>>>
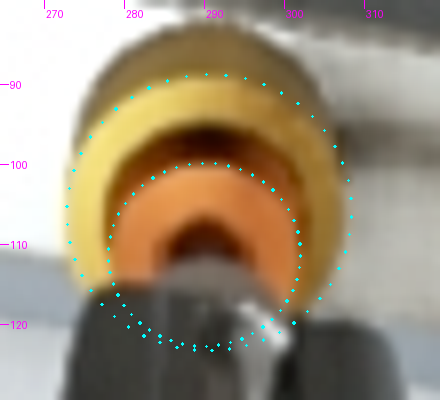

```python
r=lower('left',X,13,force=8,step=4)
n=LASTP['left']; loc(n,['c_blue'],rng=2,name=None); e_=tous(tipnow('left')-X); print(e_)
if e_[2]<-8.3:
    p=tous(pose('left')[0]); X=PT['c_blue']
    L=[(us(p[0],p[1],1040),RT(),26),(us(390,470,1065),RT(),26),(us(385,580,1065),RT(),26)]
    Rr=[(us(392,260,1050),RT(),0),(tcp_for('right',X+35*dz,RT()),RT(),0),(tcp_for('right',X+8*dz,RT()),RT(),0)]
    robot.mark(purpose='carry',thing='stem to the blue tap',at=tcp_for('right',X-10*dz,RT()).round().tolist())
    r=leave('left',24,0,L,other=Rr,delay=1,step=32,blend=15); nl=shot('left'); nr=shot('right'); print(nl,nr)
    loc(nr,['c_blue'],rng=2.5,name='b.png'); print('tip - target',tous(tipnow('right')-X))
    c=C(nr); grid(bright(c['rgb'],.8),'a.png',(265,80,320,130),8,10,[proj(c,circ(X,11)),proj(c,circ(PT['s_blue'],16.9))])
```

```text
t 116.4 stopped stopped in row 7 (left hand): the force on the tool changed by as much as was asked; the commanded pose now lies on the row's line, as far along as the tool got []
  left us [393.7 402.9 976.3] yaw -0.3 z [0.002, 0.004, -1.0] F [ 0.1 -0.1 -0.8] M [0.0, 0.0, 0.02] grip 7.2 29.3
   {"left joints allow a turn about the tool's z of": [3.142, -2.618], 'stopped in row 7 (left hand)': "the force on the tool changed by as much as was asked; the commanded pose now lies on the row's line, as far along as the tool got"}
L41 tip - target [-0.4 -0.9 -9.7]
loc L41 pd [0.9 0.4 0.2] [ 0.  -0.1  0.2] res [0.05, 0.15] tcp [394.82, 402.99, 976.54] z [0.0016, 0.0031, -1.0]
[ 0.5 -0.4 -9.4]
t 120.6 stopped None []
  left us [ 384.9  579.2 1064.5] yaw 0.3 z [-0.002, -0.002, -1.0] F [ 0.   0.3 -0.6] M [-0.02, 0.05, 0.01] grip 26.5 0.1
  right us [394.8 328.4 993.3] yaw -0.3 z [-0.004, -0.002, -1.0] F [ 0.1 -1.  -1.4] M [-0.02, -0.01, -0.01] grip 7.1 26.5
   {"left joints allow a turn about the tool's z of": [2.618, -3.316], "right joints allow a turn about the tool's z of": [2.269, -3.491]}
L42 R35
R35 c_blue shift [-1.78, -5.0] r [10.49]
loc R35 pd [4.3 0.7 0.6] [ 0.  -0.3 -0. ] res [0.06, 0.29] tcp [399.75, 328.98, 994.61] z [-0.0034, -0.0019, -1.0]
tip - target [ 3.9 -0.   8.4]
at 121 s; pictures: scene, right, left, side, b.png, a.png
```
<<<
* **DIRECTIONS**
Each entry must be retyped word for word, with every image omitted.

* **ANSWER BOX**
```python
r=lower('left',X,13,force=8,step=4)
n=LASTP['left']; loc(n,['c_blue'],rng=2,name=None); e_=tous(tipnow('left')-X); print(e_)
if e_[2]<-8.3:
    p=tous(pose('left')[0]); X=PT['c_blue']
    L=[(us(p[0],p[1],1040),RT(),26),(us(390,470,1065),RT(),26),(us(385,580,1065),RT(),26)]
    Rr=[(us(392,260,1050),RT(),0),(tcp_for('right',X+35*dz,RT()),RT(),0),(tcp_for('right',X+8*dz,RT()),RT(),0)]
    robot.mark(purpose='carry',thing='stem to the blue tap',at=tcp_for('right',X-10*dz,RT()).round().tolist())
    r=leave('left',24,0,L,other=Rr,delay=1,step=32,blend=15); nl=shot('left'); nr=shot('right'); print(nl,nr)
    loc(nr,['c_blue'],rng=2.5,name='b.png'); print('tip - target',tous(tipnow('right')-X))
    c=C(nr); grid(bright(c['rgb'],.8),'a.png',(265,80,320,130),8,10,[proj(c,circ(X,11)),proj(c,circ(PT['s_blue'],16.9))])
```

```text
t 116.4 stopped stopped in row 7 (left hand): the force on the tool changed by as much as was asked; the commanded pose now lies on the row's line, as far along as the tool got []
  left us [393.7 402.9 976.3] yaw -0.3 z [0.002, 0.004, -1.0] F [ 0.1 -0.1 -0.8] M [0.0, 0.0, 0.02] grip 7.2 29.3
   {"left joints allow a turn about the tool's z of": [3.142, -2.618], 'stopped in row 7 (left hand)': "the force on the tool changed by as much as was asked; the commanded pose now lies on the row's line, as far along as the tool got"}
L41 tip - target [-0.4 -0.9 -9.7]
loc L41 pd [0.9 0.4 0.2] [ 0.  -0.1  0.2] res [0.05, 0.15] tcp [394.82, 402.99, 976.54] z [0.0016, 0.0031, -1.0]
[ 0.5 -0.4 -9.4]
t 120.6 stopped None []
  left us [ 384.9  579.2 1064.5] yaw 0.3 z [-0.002, -0.002, -1.0] F [ 0.   0.3 -0.6] M [-0.02, 0.05, 0.01] grip 26.5 0.1
  right us [394.8 328.4 993.3] yaw -0.3 z [-0.004, -0.002, -1.0] F [ 0.1 -1.  -1.4] M [-0.02, -0.01, -0.01] grip 7.1 26.5
   {"left joints allow a turn about the tool's z of": [2.618, -3.316], "right joints allow a turn about the tool's z of": [2.269, -3.491]}
L42 R35
R35 c_blue shift [-1.78, -5.0] r [10.49]
loc R35 pd [4.3 0.7 0.6] [ 0.  -0.3 -0. ] res [0.06, 0.29] tcp [399.75, 328.98, 994.61] z [-0.0034, -0.0019, -1.0]
tip - target [ 3.9 -0.   8.4]
at 121 s; pictures: scene, right, left, side, b.png, a.png
```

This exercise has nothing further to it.